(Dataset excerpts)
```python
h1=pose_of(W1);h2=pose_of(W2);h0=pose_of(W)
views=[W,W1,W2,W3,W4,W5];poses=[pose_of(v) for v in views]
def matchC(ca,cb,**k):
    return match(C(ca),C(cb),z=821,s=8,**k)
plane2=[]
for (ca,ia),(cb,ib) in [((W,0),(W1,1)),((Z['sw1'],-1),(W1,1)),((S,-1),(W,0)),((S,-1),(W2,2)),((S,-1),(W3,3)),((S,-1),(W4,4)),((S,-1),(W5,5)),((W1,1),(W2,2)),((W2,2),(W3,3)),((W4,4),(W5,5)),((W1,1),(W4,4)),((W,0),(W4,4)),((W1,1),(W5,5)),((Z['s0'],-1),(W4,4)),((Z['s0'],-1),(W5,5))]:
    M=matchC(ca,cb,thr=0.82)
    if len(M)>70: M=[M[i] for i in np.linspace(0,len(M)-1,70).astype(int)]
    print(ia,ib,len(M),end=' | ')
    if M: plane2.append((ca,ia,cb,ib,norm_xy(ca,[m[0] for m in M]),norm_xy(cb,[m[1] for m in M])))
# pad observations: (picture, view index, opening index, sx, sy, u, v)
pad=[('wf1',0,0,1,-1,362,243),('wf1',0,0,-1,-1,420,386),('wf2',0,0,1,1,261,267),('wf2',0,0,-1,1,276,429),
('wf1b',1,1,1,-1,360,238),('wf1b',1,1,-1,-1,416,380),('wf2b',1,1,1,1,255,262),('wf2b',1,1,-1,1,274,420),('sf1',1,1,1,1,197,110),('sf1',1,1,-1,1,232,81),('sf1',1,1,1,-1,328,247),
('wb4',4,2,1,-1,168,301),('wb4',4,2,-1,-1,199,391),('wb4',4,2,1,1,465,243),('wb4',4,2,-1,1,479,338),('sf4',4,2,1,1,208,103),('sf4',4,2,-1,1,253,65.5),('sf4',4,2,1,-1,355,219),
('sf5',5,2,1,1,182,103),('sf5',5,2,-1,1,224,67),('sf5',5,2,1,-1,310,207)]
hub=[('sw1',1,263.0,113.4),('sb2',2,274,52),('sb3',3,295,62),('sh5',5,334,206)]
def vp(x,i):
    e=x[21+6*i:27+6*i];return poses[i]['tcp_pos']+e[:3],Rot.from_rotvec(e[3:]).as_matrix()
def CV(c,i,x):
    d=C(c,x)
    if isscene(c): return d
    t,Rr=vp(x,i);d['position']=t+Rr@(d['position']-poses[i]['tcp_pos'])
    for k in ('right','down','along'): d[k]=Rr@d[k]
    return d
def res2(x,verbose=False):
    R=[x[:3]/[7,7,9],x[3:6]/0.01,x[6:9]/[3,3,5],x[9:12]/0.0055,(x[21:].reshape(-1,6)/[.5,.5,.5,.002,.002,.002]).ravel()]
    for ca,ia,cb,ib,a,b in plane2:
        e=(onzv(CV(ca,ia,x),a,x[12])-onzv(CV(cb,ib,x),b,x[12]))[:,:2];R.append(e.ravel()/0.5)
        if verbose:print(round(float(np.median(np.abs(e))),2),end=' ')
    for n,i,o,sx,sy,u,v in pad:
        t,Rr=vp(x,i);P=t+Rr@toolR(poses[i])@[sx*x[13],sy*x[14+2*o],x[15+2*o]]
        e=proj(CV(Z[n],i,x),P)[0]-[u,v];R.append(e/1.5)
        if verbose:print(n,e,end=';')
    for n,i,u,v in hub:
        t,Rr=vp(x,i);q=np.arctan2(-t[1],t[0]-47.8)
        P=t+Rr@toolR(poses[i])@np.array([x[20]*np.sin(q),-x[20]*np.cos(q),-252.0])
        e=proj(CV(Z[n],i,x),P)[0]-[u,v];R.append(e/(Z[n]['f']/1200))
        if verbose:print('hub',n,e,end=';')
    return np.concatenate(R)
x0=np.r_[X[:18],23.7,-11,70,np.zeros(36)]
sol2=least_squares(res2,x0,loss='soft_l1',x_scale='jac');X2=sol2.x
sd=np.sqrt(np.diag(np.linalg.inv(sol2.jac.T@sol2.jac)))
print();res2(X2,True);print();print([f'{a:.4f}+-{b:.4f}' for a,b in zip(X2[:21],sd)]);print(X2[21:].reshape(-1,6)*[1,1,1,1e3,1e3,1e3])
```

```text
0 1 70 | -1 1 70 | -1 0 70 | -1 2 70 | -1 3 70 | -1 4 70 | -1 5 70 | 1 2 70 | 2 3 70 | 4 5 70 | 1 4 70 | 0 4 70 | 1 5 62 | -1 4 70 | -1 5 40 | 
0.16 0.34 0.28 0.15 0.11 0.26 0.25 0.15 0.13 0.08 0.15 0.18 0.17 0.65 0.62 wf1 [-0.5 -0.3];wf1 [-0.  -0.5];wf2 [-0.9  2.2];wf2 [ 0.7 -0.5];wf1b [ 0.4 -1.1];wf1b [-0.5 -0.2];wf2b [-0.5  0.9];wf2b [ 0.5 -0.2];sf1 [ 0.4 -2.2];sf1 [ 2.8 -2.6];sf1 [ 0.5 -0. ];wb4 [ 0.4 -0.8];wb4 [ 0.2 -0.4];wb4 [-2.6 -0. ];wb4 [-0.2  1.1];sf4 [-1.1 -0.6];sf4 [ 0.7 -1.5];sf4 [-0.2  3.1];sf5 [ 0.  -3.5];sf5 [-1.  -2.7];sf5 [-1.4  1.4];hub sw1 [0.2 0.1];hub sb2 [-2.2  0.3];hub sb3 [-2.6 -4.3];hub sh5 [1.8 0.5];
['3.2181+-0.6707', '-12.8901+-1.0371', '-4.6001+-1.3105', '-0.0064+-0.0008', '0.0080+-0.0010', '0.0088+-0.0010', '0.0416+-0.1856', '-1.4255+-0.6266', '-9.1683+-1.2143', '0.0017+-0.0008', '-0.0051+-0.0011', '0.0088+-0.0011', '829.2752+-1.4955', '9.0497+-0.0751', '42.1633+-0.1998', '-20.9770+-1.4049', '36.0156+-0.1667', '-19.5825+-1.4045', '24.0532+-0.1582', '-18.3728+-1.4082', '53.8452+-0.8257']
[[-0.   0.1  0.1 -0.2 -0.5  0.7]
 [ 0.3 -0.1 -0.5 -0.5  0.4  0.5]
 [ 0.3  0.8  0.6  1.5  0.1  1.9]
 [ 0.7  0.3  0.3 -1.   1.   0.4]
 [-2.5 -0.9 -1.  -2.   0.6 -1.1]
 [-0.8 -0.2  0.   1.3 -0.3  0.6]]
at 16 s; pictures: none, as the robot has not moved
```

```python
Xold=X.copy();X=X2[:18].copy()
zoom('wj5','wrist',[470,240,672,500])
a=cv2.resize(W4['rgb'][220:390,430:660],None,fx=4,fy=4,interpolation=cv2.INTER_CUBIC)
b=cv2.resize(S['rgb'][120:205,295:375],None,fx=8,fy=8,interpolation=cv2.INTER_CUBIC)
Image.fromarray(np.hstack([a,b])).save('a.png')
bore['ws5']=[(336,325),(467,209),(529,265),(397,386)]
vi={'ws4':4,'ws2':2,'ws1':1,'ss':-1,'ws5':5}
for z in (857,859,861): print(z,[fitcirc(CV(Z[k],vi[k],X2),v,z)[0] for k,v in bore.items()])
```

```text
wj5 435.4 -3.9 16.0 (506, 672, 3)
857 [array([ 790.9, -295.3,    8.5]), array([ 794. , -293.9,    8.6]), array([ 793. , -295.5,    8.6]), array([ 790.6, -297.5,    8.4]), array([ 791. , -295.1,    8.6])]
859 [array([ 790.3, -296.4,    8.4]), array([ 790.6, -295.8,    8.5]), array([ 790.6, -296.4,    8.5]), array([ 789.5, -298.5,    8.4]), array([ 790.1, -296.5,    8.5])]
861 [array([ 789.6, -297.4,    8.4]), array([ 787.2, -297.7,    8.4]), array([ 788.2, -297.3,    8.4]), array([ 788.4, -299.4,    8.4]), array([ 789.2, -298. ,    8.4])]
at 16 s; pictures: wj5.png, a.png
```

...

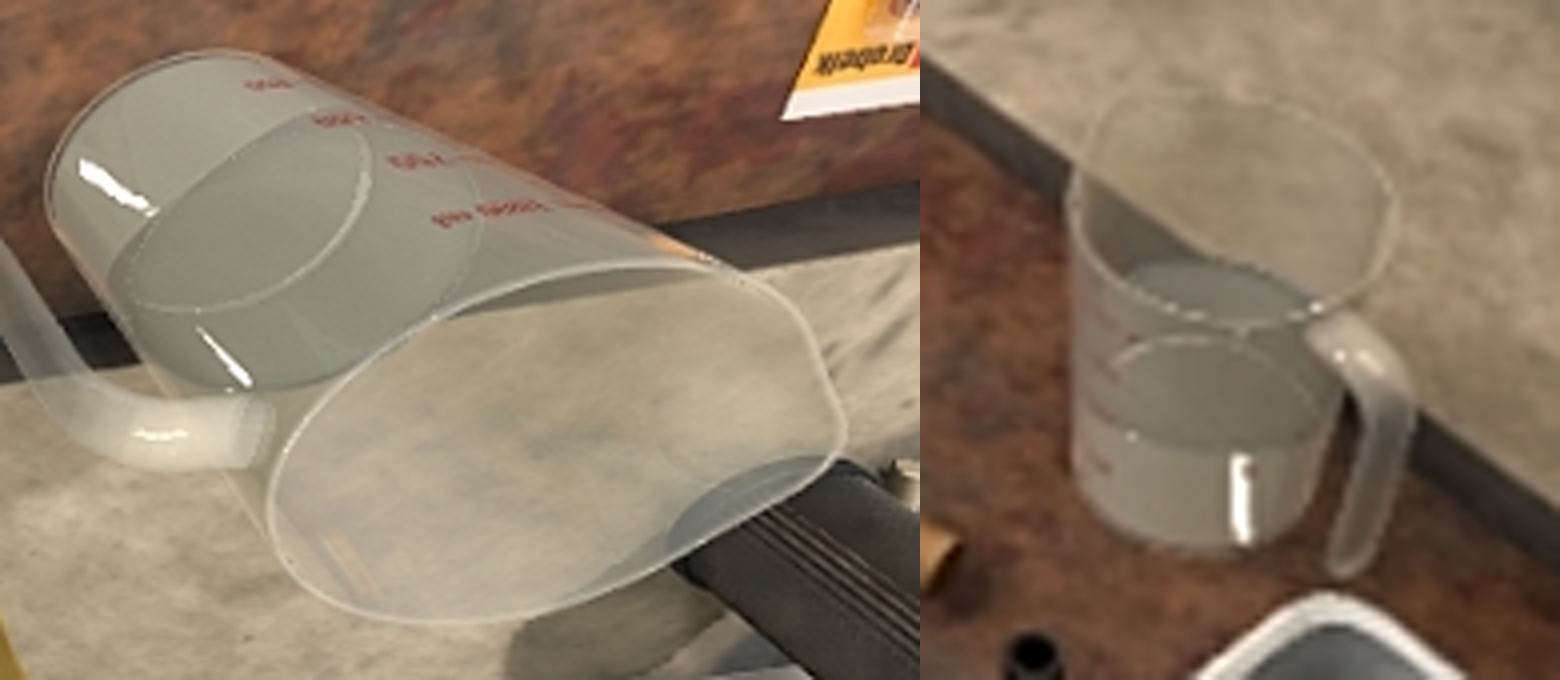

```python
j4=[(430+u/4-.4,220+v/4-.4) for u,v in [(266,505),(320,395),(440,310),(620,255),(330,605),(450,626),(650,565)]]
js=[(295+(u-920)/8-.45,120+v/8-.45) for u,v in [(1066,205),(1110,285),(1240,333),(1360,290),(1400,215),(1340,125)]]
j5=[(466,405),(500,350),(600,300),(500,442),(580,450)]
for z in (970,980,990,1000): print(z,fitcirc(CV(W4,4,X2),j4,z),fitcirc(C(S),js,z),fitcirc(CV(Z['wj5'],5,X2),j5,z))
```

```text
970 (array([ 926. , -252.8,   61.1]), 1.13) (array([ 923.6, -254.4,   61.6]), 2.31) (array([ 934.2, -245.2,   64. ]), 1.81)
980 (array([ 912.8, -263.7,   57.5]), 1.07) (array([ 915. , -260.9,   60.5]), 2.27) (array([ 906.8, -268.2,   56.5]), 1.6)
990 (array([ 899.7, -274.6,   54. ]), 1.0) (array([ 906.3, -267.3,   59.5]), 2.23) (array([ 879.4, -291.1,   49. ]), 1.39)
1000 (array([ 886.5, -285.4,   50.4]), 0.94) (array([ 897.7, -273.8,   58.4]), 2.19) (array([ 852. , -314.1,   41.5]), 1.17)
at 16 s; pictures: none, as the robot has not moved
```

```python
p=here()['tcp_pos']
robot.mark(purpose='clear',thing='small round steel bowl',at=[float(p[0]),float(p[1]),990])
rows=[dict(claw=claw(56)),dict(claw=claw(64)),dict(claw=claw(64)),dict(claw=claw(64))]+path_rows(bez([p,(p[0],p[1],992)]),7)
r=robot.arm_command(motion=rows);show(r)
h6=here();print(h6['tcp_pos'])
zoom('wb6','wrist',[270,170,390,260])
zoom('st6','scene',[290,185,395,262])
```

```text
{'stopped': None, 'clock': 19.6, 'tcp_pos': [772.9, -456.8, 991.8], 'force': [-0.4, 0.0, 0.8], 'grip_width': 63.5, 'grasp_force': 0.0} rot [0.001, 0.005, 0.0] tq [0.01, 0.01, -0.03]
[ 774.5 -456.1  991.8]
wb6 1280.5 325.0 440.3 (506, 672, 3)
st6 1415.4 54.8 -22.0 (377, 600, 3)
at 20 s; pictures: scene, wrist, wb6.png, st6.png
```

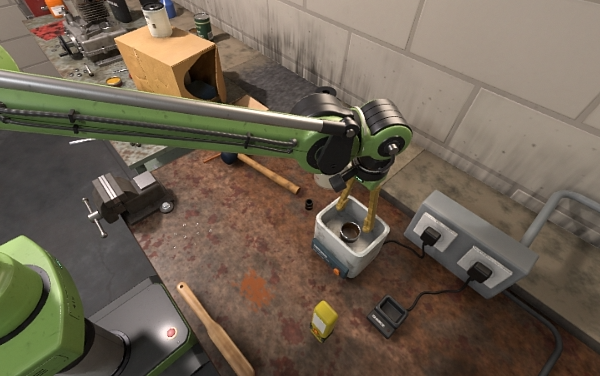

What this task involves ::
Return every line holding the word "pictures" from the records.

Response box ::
at 16 s; pictures: none, as the robot has not moved
at 16 s; pictures: wj5.png, a.png
at 16 s; pictures: none, as the robot has not moved
at 20 s; pictures: scene, wrist, wb6.png, st6.png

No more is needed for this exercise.